Garth Knox (born 8 October 1956 in Dublin, Ireland) is a violist and composer who specializes in contemporary classical music and new music.

==Biography==
Knox was the youngest of four siblings, and although he was born in Ireland, he was raised in Scotland, to a family who all played a variety of musical instruments. The youngest of four children who all played stringed instruments, Knox chose to study the viola as his primary instrument. After studies at the Royal College of Music in London with Frederick Riddle, he became a member of Pierre Boulez's Ensemble InterContemporain in Paris (1983–1990) then joined the Arditti Quartet in London (1990–1997).
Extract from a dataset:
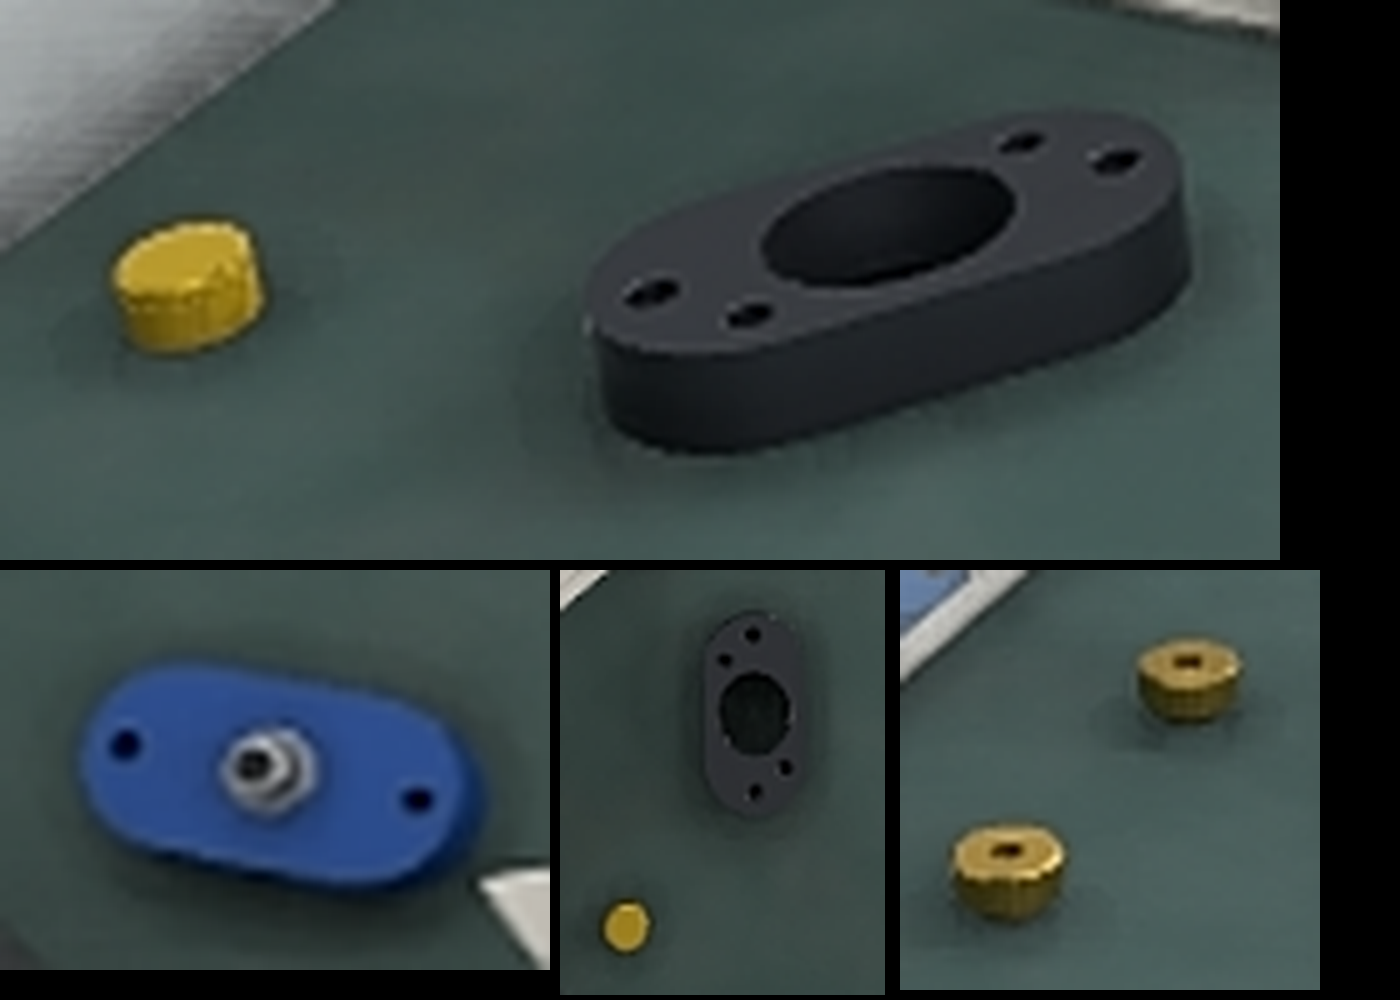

He has given first performances by and worked with most of the leading composers (György Ligeti, Iannis Xenakis, Karlheinz Stockhausen, Boulez, György Kurtág, Salvatore Sciarrino, Hans Werner Henze etc.).
Now soloist on viola and viola d'amore, he lives in Paris.

As well as numerous recordings with the Ensemble InterContemporain and especially with the Arditti Quartet, his first solo CD, Works for Viola on Naïve Records, won the Deutscher Schallplattenpreis, the second is called Spectral Viola on Zeitklang records, and a recent Viola d'Amore CD with ECM Records was record of the month in the British magazine Gramophone (September 2008).
In 2009 Garth Knox recorded another CD with ECM that was published in 2012: Saltarello – "a 14th-century fast Italian dance in ¾ time that survives today as a folk dance".
Knox (fiddle, viola and viola d'amore) is accompanied by Agnès Vesterman (violoncello) and Sylvain Lemêtre (percussion). The compositions interpreted by the trio range from medieval music (Hildegard von Bingen, Guillaume de Machaut), renaissance (John Dowland), baroque (Henry Purcell, Antonio Vivaldi) to those of contemporaries like Kaija Saariaho and Garth Knox himself. The album published in 2012 was much acclaimed also by jazz critics.